Прогулки с Евгением Онегиным — страница 49 из 89

Лишь кубок, говорят, остался

Один в живых из всех наград;

Из рук он в руки попадался

И даже часто невпопад,

Гулял, бродил по белу свету;

Но к настоящему поэту

Пришел, однако, на житье.

Ты с ним, счастливец, поживаешь,

В него ты через край вливаешь

Свое волшебное питье…

Вот так великодушно Катенин отдает свой поэтический кубок Пушкину – пушкинским же четырехстопным ямбом.

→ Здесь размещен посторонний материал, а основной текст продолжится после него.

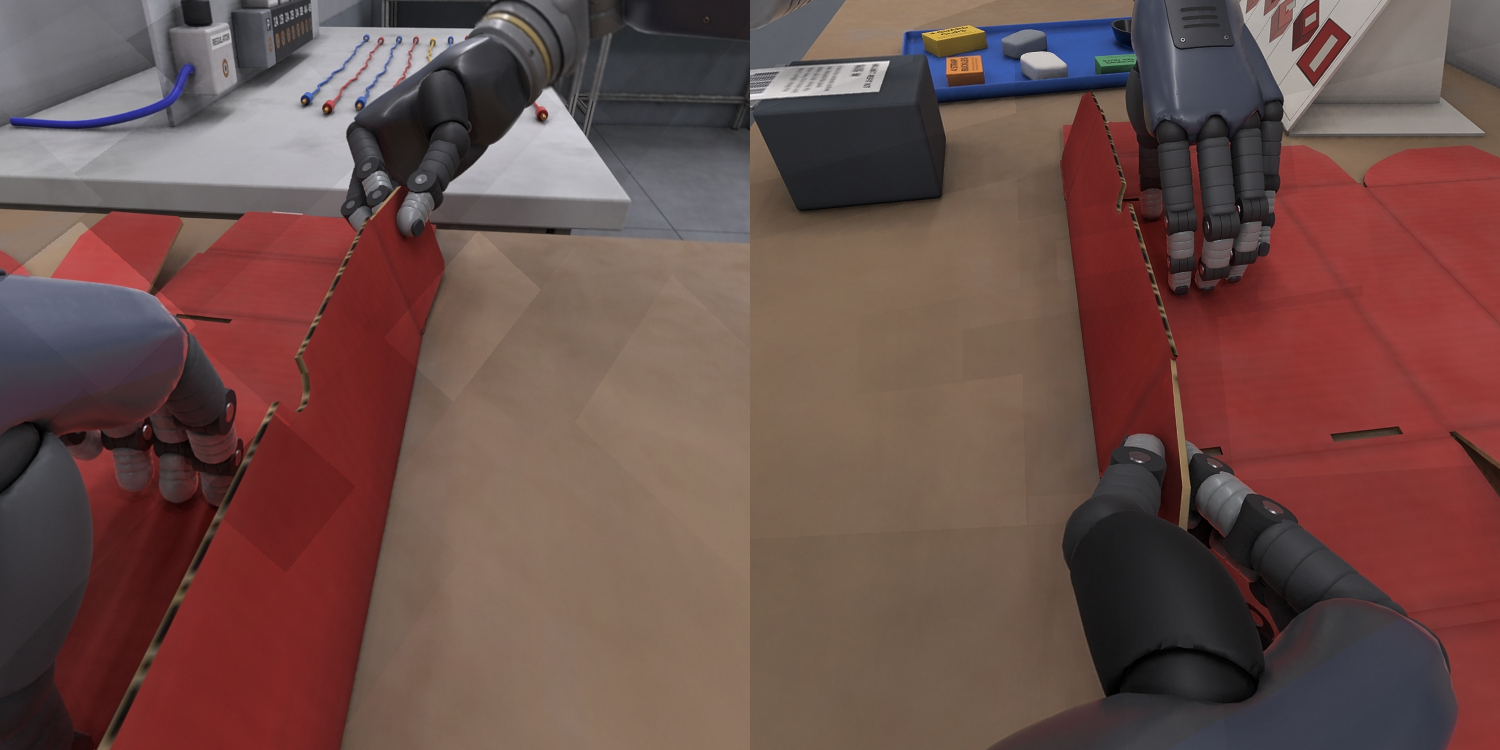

Из кубка, сделай одолженье,

Меня питьем своим напой;

Но не облей неосторожно:

Он, я слыхал, заворожен,

И смело пить тому лишь можно,

Кто сыном Фебовым рожден.

Невинным опытом сначала

Узнай – правдив ли этот слух:

Младых романтиков хоть двух

Проси отведать из бокала;

И, если капли не пролив,

Напьются милые свободно,

Тогда и слух, конечно, лжив,

(Значит, романтики – не поэты. – А.Б.)

И можно пить кому угодно;

Но, если, боже сохрани,

Замочат пазуху они, –

Тогда и я желанье кину,

В урок поставлю их беду

И вслед Ринальду-паладину

Благоразумием пойду:

Надеждой ослеплен пустою,

Опасным не прельщусь питьем

И, в дело не входя с судьбою,

Останусь лучше при своем.

Завершающие строки приведу ниже. Как уже отмечено, все это было направлено «любезнейшему Александру Сергеевичу» 27 марта 1828 года. Чтобы понять дальнейшее развитие событий и то, как это послание повлияло на историю создания «Евгения Онегина», следует завершить краткий разбор содержания этих двух катенинских опусов.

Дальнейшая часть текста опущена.